The newly created Category I CPT codes and long descriptors for the vaccine products are:
 

  • 91300; severe acute respiratory syndrome coronavirus 2 (SARS-CoV-2) (coronavirus disease [COVID-19]) vaccine, mRNA-LNP, spike protein, preservative free, 30 mcg/0.3mL dosage, diluent reconstituted, for intramuscular use (Pfizer/BioNTech)
  • 91301; severe acute respiratory syndrome coronavirus 2 (SARS-CoV-2) (coronavirus disease [COVID-19]) vaccine, mRNA-LNP, spike protein, preservative free, 100 mcg/0.5mL dosage, for intramuscular use (Moderna)

These two administrative codes would apply to the Pfizer-BioNTech shot:

  • 0001A; Immunization administration by intramuscular injection of severe acute respiratory syndrome coronavirus 2 (SARS-CoV-2) (coronavirus disease [COVID-19]) vaccine, mRNA-LNP, spike protein, preservative free, 30 mcg/0.3 mL dosage, diluent reconstituted; first dose.
  • 0002A; Immunization administration by intramuscular injection of severe acute respiratory syndrome coronavirus 2 (SARS-CoV-2) (coronavirus disease [COVID-19]) vaccine, mRNA-LNP, spike protein, preservative free, 30 mcg/0.3 mL dosage, diluent reconstituted; second dose.

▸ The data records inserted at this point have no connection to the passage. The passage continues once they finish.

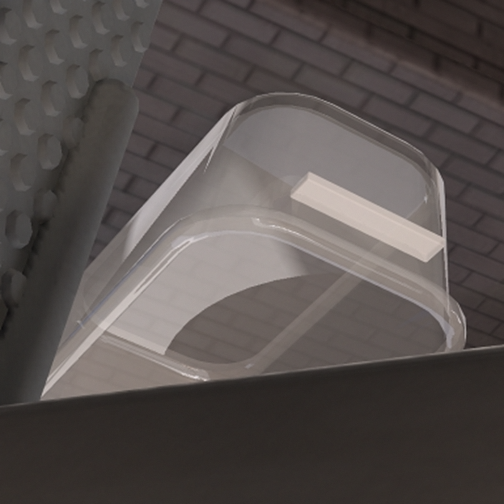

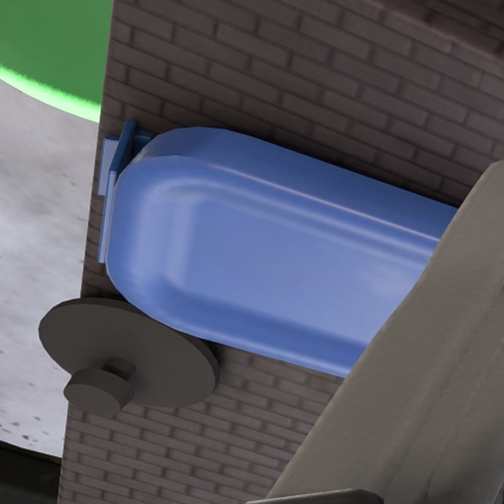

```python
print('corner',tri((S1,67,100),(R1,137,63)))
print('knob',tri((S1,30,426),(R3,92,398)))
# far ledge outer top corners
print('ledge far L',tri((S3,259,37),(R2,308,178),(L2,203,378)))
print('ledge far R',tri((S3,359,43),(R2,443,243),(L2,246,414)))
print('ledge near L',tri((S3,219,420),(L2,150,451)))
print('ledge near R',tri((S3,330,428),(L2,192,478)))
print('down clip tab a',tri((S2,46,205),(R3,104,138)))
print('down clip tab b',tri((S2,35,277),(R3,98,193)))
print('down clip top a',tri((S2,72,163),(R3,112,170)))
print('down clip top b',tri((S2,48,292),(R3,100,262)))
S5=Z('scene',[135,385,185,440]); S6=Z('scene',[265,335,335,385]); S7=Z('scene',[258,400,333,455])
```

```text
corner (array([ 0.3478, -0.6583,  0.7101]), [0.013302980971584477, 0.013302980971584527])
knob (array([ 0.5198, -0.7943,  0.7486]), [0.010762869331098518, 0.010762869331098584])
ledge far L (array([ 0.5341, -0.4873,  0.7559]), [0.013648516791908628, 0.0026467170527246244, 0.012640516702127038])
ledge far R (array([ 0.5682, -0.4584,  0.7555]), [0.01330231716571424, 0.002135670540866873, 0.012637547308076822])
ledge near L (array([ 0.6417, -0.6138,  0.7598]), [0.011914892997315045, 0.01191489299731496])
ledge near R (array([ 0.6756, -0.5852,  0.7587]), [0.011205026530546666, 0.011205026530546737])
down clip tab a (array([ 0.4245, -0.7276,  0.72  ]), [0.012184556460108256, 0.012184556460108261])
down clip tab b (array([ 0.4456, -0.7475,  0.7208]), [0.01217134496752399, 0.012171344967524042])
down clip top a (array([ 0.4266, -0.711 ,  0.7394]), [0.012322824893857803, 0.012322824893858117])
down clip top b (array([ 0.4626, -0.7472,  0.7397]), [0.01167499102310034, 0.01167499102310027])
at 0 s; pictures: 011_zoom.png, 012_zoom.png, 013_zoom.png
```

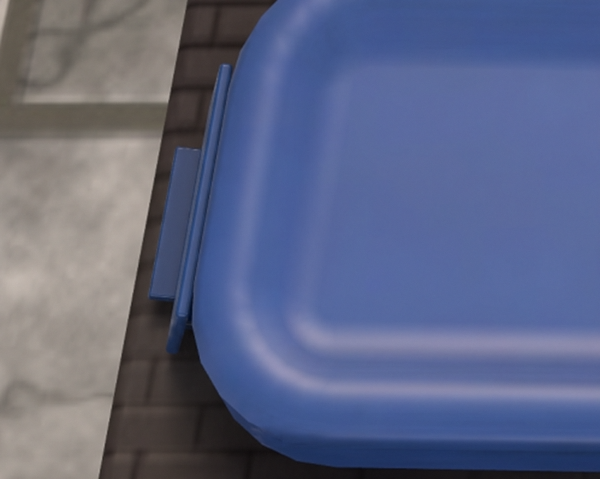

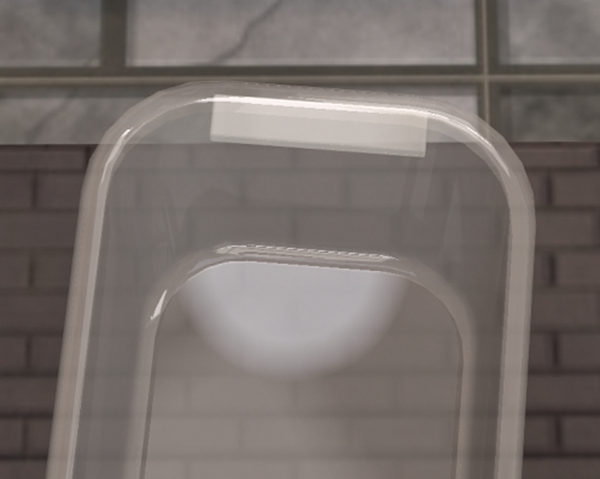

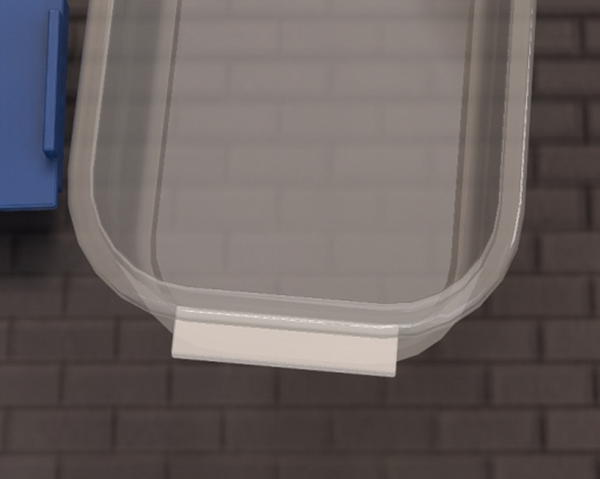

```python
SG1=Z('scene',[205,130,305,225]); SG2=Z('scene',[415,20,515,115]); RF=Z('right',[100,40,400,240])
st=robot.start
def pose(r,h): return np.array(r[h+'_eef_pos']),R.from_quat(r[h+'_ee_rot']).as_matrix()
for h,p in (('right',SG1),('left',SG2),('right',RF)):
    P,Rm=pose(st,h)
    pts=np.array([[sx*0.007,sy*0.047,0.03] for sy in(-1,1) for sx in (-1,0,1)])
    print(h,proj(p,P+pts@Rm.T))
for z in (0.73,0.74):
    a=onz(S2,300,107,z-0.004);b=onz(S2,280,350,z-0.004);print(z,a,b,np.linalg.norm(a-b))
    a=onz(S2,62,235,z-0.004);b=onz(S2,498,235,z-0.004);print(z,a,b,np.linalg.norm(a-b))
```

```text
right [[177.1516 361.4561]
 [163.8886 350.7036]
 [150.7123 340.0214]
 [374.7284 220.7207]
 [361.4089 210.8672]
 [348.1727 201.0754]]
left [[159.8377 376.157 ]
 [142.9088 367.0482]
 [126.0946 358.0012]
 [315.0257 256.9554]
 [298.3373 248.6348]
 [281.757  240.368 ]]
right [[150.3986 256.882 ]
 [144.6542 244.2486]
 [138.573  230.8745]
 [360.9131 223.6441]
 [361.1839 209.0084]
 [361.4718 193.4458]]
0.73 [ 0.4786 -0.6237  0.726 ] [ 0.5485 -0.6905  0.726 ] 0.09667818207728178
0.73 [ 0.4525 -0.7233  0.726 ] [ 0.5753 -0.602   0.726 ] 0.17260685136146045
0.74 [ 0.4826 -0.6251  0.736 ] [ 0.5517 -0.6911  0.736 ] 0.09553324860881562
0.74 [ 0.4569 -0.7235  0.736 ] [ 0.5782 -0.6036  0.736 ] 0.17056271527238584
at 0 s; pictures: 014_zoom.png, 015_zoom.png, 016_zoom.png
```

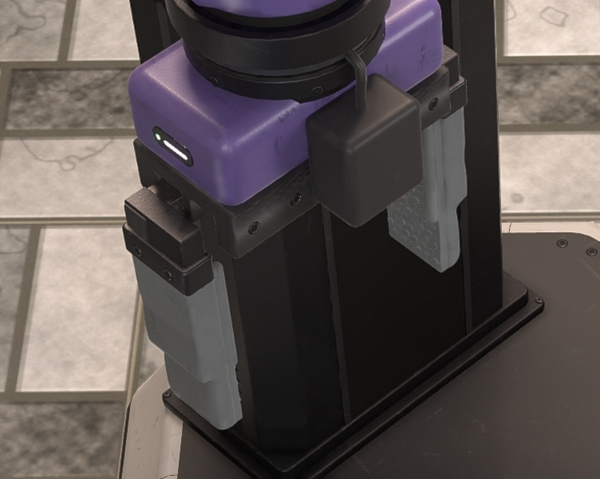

And these two administrative codes would apply to the Moderna shot:

  • 0011A; Immunization administration by intramuscular injection of severe acute respiratory syndrome coronavirus 2 (SARS-CoV-2) (coronavirus disease [COVID-19]) vaccine, mRNA-LNP, spike protein, preservative free, 100 mcg/0.5 mL dosage; first dose.
  • 0012A; Immunization administration by intramuscular injection of severe acute respiratory syndrome coronavirus 2 (SARS-CoV-2) (coronavirus disease [COVID-19]) vaccine, mRNA-LNP, spike protein, preservative free, 100 mcg/0.5 mL dosage; second dose.